As on basic cable, they wake from their night of passion with their underwear still on. Neither of them do this sort of thing, naturally. Their bashful morning-after negotiations over cereal have an authenticity that make us hope things will work out for them. Whoever was responsible for the projections in Phillip’s windows, whether it was scenic designer Robbie Hayes or lighting designer Martha Mountain or someone else, does an admirable job simulating predawn light. It’s good that director Shirley Serotsky attends to this sensuous detail of their otherworldly evening. She’ll be conjuring up the red-eyed nausea of lovers’ all-night battles soon enough.
Neither the playwright, Alexandra Gersten-Vassilaros, nor Theater J considers this a secret, so: Sophie gets pregnant. And then she must make a Sophie’s, uh, decision. Which Phillip considers to be partially, and in his weaker moments, entirely, his.
There you go: To Not Be, or Not to Not Be?
Gersten-Vassilaros has done her job in making real the anguish of two normally reasonable people who disagree, sincerely and extremely, on how to handle an unexpected pregnancy. (In a program note, she says she’s updated the work since its 2005 debut, though nothing about it feels especially timely.) “Children turn lovers into relatives,” Sophie tells Phillip. As with Kathleen Turner and Michael Douglas in The War of the Roses, a not-wholly-believable exchange of escalating hostilities will turn their lust into bloodlust. Rome and Whalen, though? Completely believable.

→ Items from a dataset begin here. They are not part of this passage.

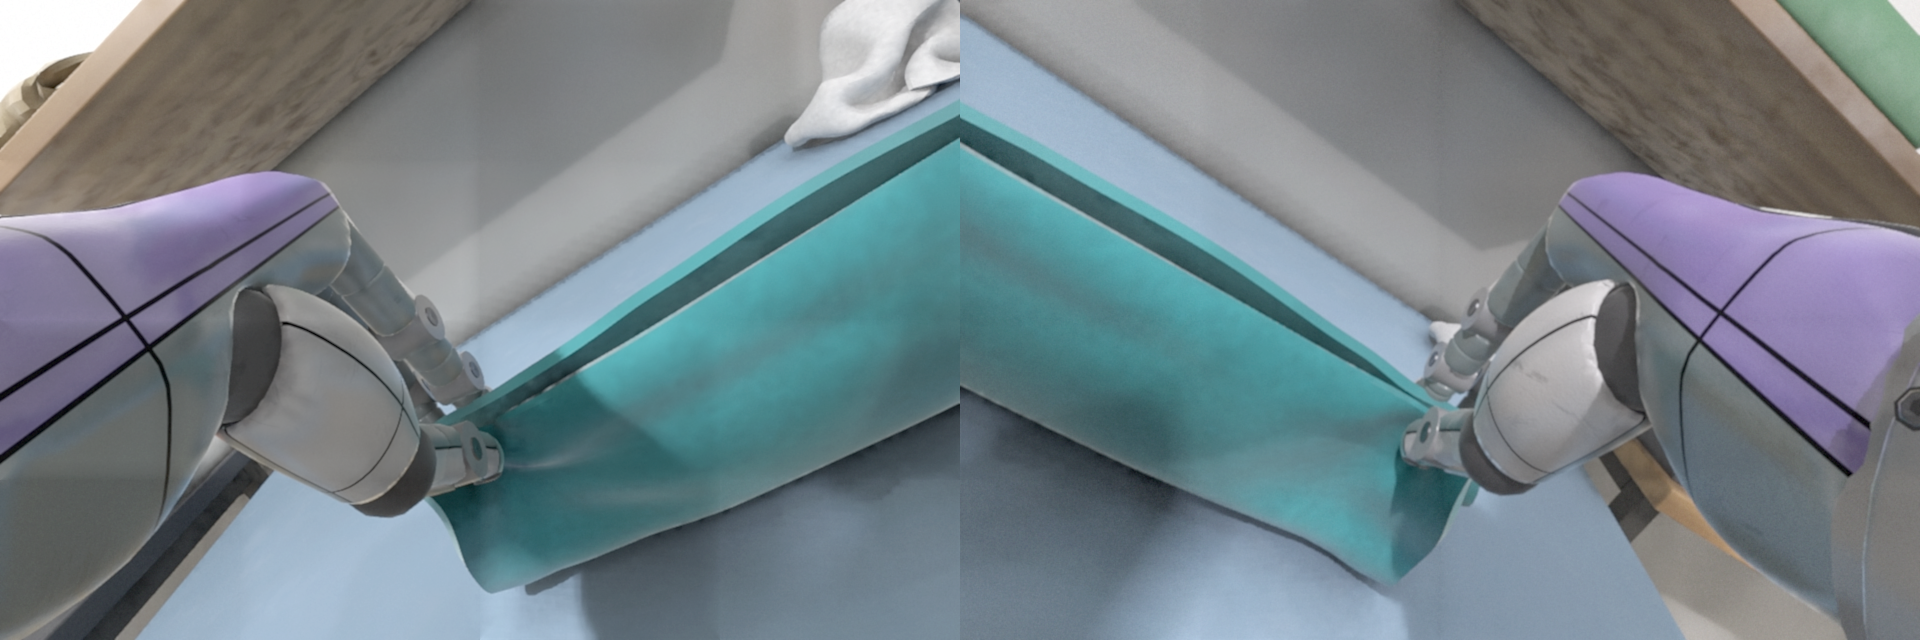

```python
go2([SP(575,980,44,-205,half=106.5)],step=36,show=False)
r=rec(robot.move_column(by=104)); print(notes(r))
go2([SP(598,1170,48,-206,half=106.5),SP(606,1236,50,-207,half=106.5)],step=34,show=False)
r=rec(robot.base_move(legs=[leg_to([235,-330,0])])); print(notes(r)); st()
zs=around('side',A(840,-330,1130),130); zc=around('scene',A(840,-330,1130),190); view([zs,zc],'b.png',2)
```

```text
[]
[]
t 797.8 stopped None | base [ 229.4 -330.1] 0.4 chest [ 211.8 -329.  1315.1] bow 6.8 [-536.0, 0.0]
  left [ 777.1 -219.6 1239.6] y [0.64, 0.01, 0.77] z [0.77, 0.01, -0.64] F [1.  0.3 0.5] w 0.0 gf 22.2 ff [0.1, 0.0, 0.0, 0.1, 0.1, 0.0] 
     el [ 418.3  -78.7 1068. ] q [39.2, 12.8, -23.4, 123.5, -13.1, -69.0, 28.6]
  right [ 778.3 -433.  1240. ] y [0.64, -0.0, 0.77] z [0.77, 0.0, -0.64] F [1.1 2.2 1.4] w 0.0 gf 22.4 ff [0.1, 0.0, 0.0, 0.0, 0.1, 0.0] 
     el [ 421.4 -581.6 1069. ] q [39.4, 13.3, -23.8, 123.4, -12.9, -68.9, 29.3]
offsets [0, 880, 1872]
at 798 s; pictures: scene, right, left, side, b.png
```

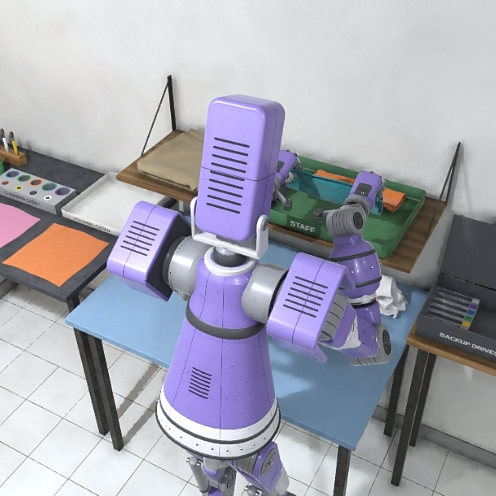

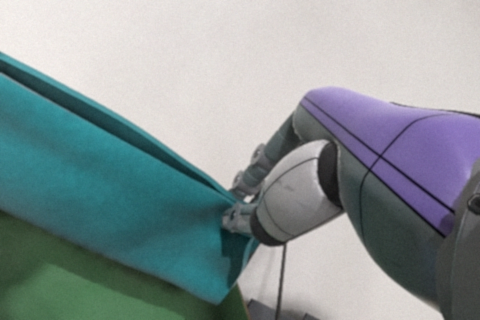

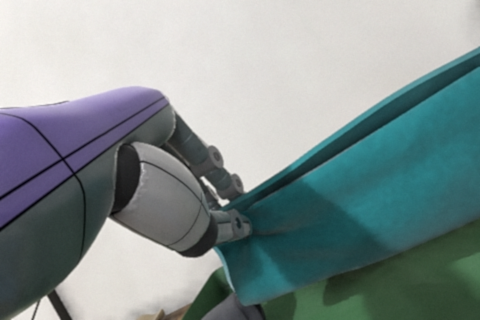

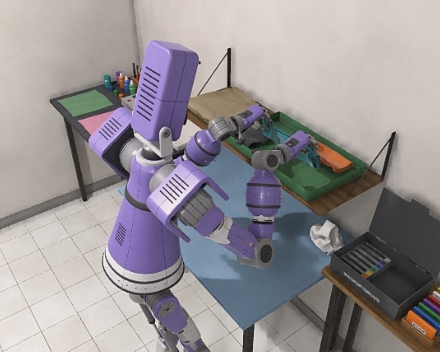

The ending Gersten-Vassilaros settles on feels like a bid to make sure the audience hangs around for the post-show discussion, whether there’s one scheduled or not. Her aim, she says, is to ping-pong our sympathies from Sophie to Philip throughout. I can’t say my sense of whom I agreed with wavered for a second. But I’ll confess I had been dreading sitting through “the abortion play” only to find it richly drawn and fully absorbing. Oh, the humanity.